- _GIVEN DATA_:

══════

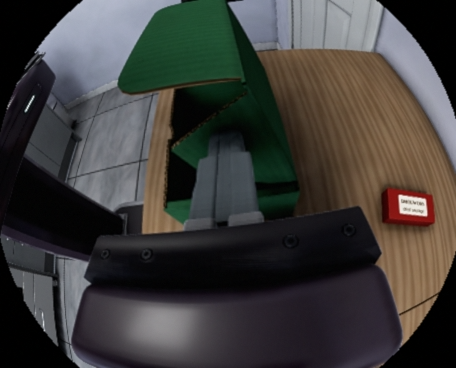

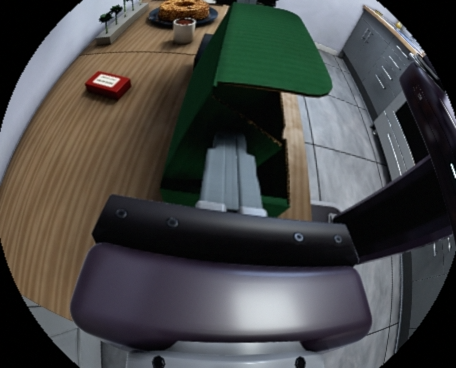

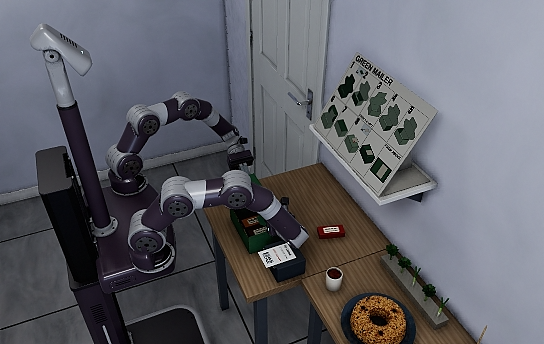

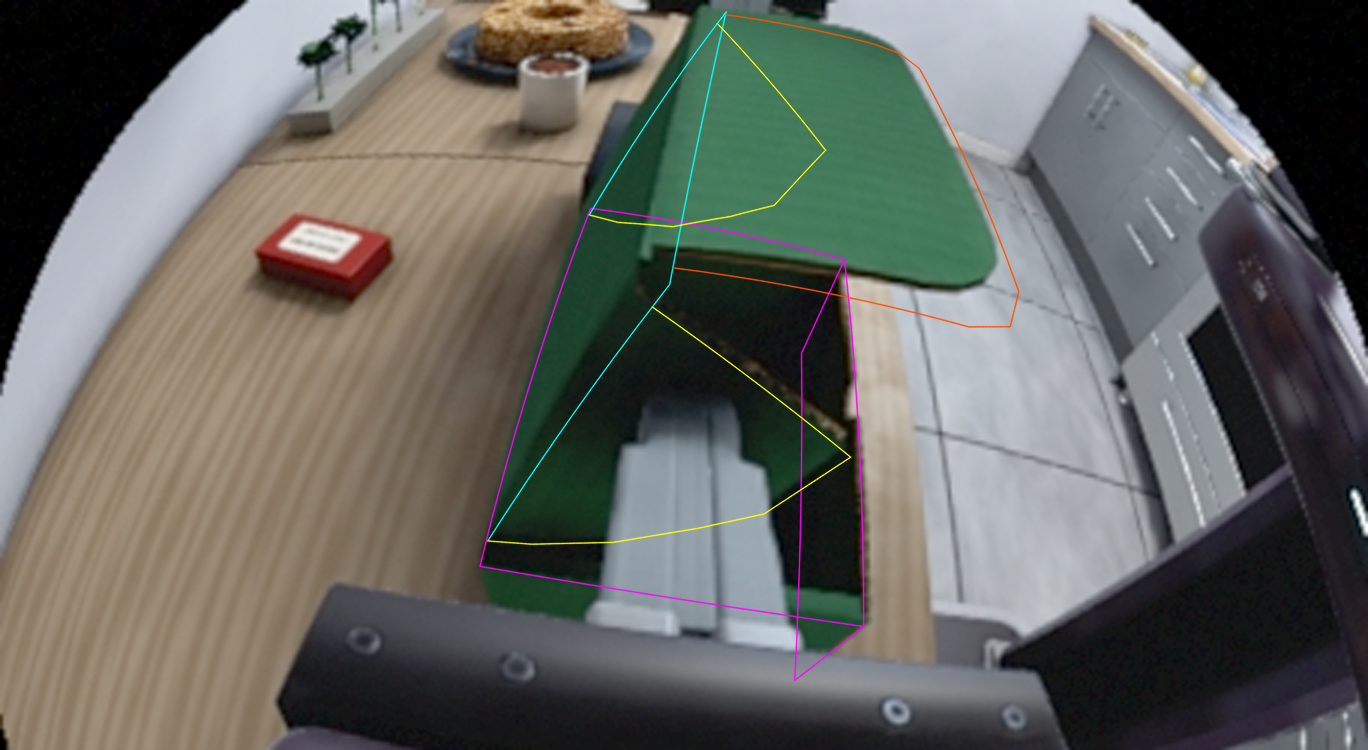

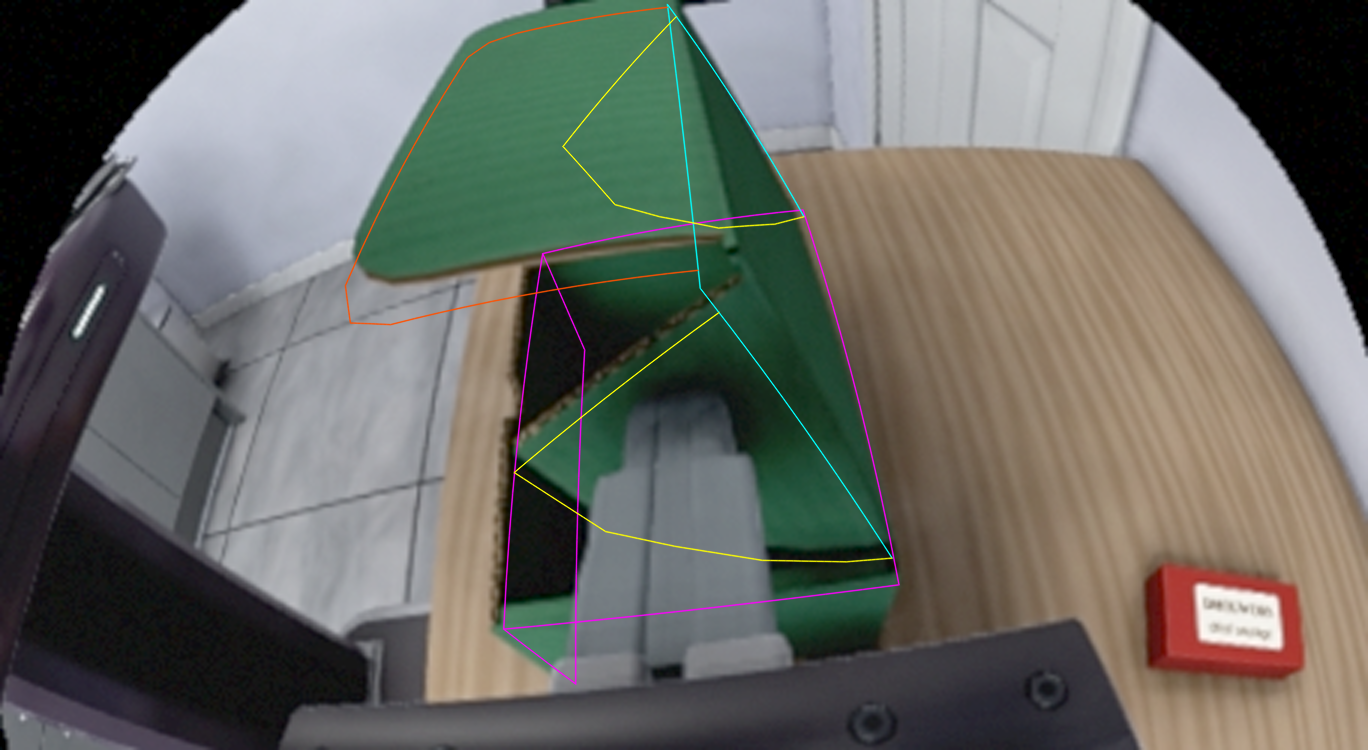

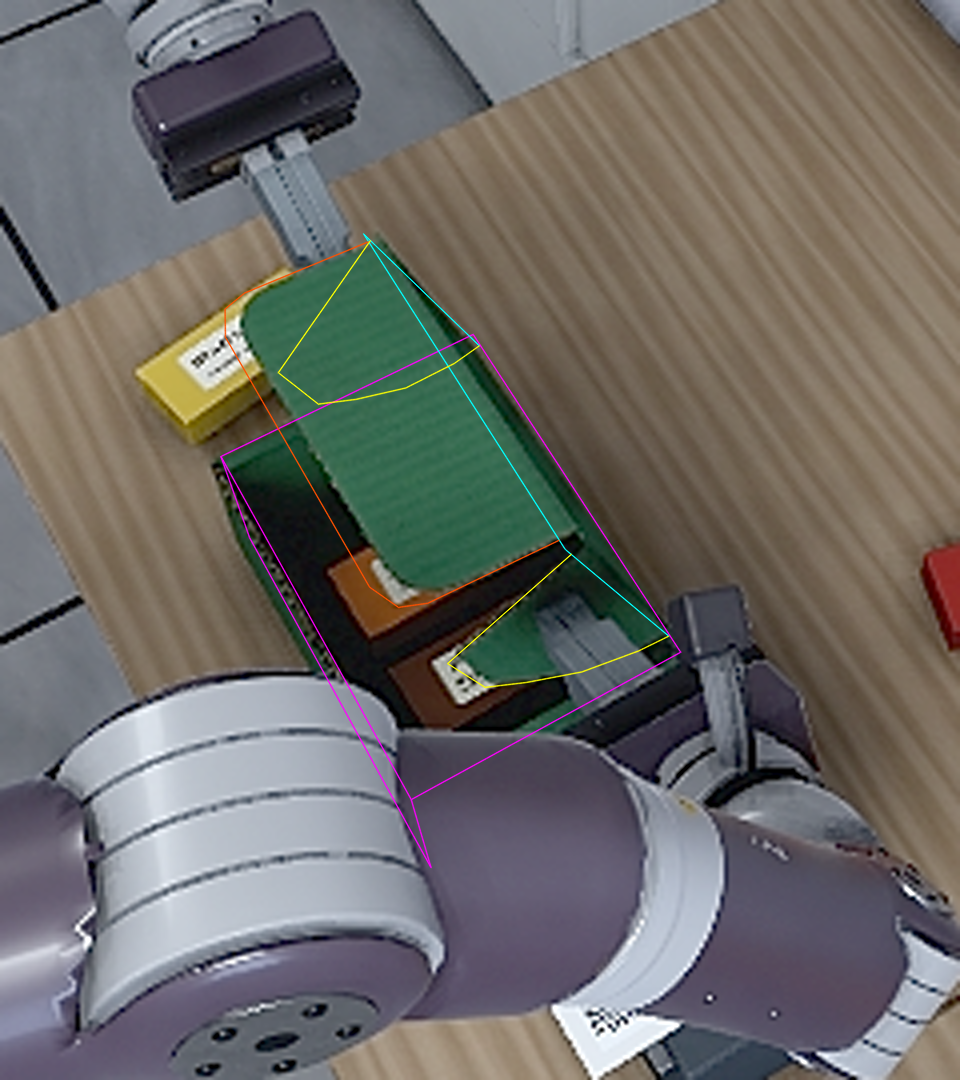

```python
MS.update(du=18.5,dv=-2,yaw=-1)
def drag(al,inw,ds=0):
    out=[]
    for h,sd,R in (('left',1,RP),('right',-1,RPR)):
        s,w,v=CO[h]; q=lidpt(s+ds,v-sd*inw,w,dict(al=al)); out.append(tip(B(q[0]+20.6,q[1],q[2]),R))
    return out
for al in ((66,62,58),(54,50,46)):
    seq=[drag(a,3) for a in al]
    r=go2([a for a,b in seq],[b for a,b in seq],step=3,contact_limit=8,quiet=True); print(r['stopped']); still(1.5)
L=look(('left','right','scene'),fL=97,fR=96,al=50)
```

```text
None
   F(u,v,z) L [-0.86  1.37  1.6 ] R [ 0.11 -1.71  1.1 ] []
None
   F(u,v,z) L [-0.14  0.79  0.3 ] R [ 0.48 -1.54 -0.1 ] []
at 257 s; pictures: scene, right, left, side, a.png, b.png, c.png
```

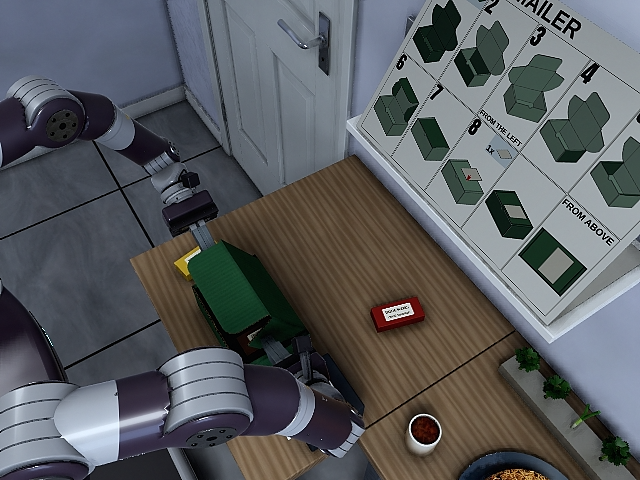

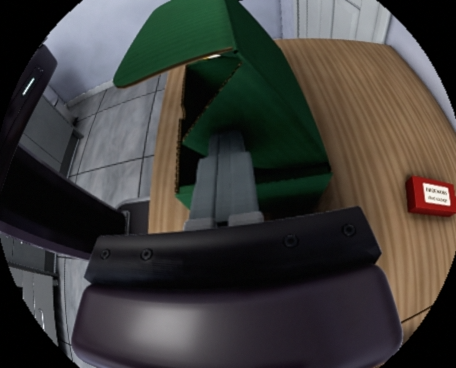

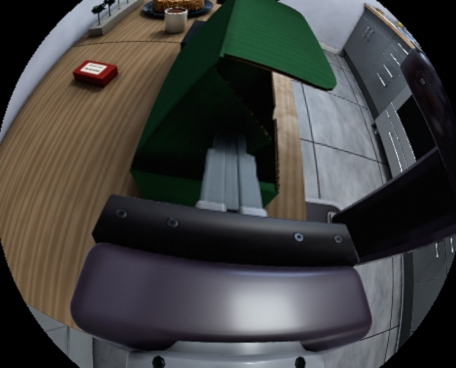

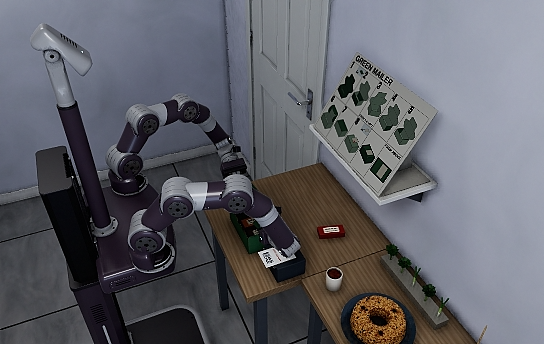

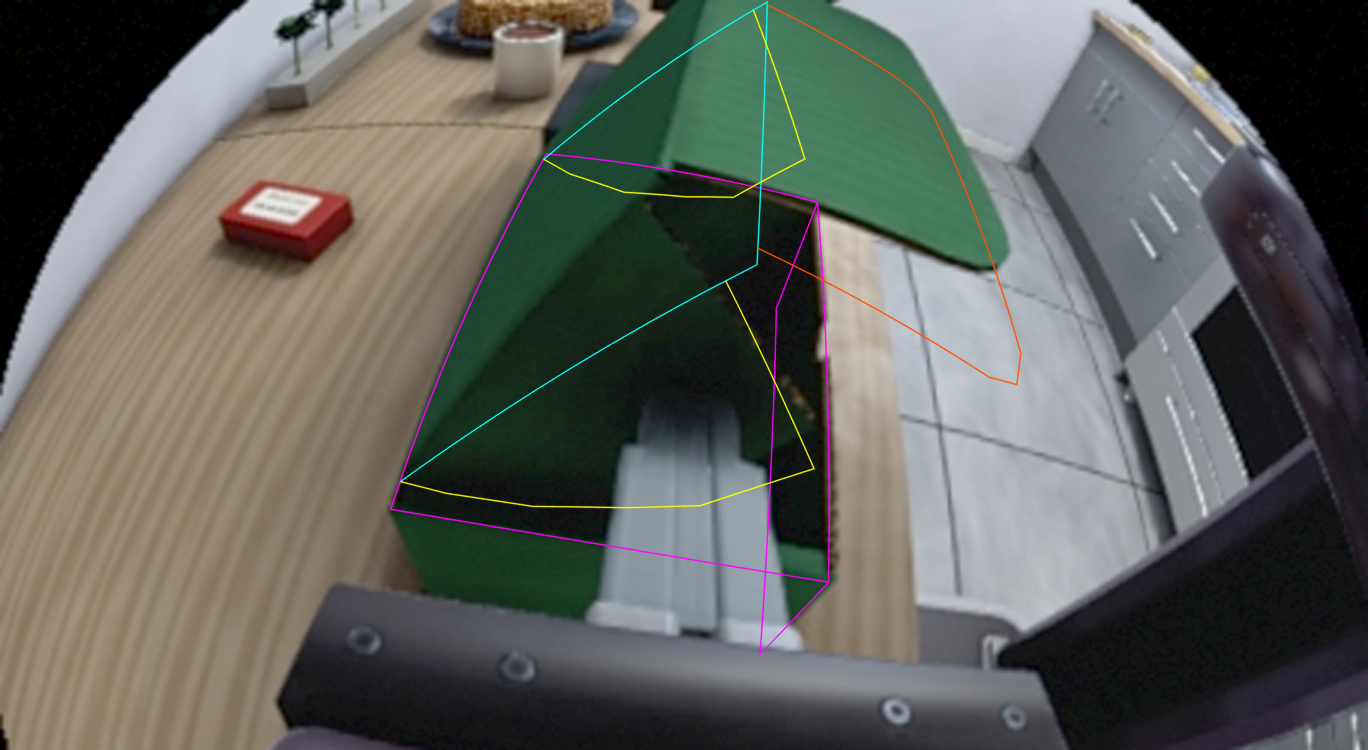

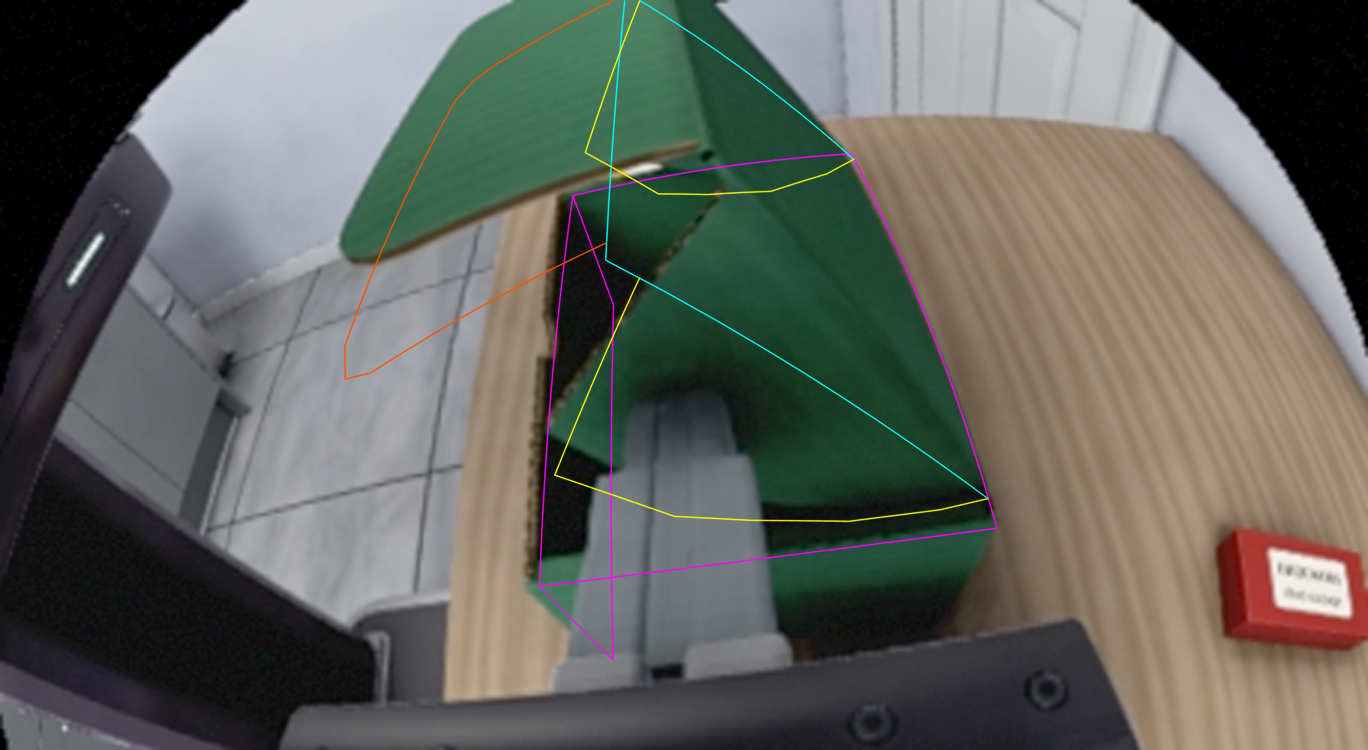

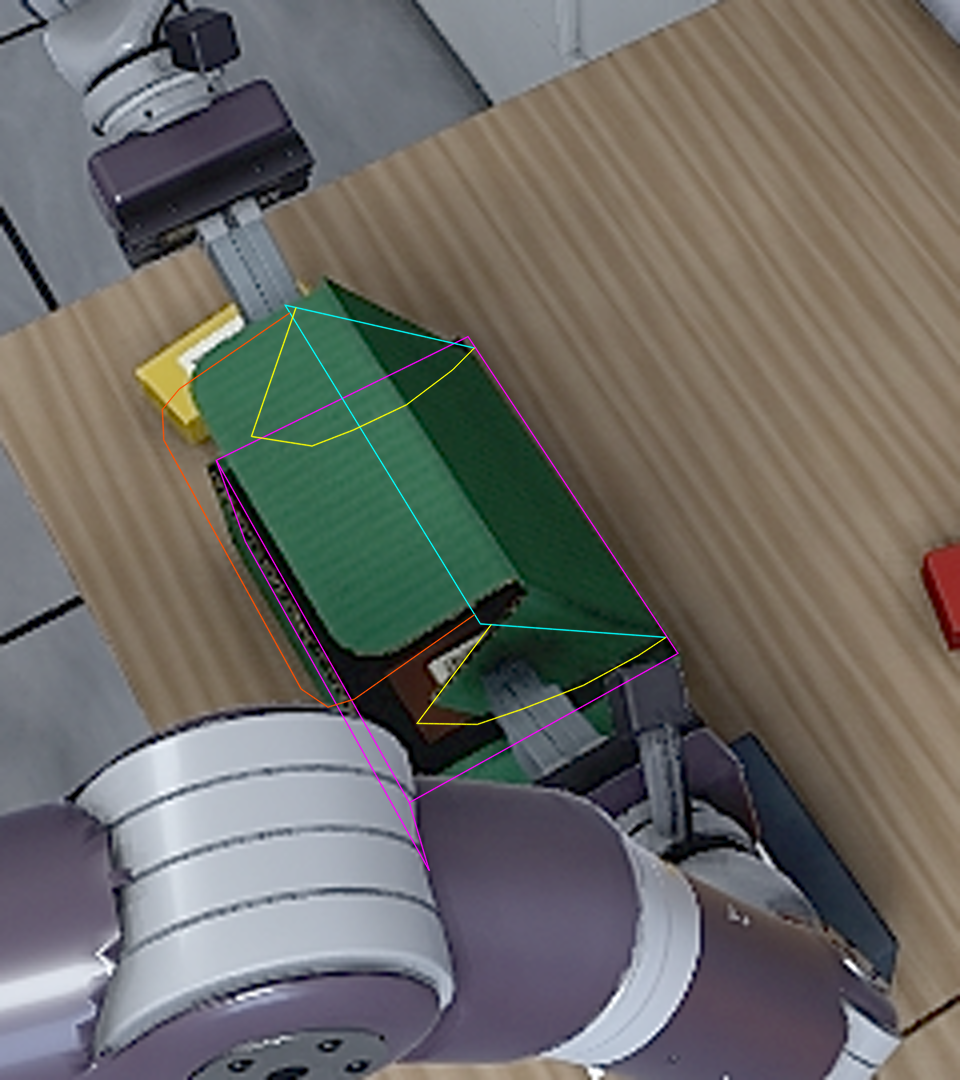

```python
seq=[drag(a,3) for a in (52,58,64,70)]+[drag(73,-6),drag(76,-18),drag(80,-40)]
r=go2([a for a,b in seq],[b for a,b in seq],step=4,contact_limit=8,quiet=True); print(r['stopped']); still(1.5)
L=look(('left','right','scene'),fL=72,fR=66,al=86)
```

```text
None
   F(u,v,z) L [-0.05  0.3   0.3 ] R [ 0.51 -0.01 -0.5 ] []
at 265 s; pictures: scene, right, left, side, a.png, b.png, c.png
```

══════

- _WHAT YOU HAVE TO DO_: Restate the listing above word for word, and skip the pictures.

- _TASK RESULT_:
```python
MS.update(du=18.5,dv=-2,yaw=-1)
def drag(al,inw,ds=0):
    out=[]
    for h,sd,R in (('left',1,RP),('right',-1,RPR)):
        s,w,v=CO[h]; q=lidpt(s+ds,v-sd*inw,w,dict(al=al)); out.append(tip(B(q[0]+20.6,q[1],q[2]),R))
    return out
for al in ((66,62,58),(54,50,46)):
    seq=[drag(a,3) for a in al]
    r=go2([a for a,b in seq],[b for a,b in seq],step=3,contact_limit=8,quiet=True); print(r['stopped']); still(1.5)
L=look(('left','right','scene'),fL=97,fR=96,al=50)
```

```text
None
   F(u,v,z) L [-0.86  1.37  1.6 ] R [ 0.11 -1.71  1.1 ] []
None
   F(u,v,z) L [-0.14  0.79  0.3 ] R [ 0.48 -1.54 -0.1 ] []
at 257 s; pictures: scene, right, left, side, a.png, b.png, c.png
```








```python
seq=[drag(a,3) for a in (52,58,64,70)]+[drag(73,-6),drag(76,-18),drag(80,-40)]
r=go2([a for a,b in seq],[b for a,b in seq],step=4,contact_limit=8,quiet=True); print(r['stopped']); still(1.5)
L=look(('left','right','scene'),fL=72,fR=66,al=86)
```

```text
None
   F(u,v,z) L [-0.05  0.3   0.3 ] R [ 0.51 -0.01 -0.5 ] []
at 265 s; pictures: scene, right, left, side, a.png, b.png, c.png
```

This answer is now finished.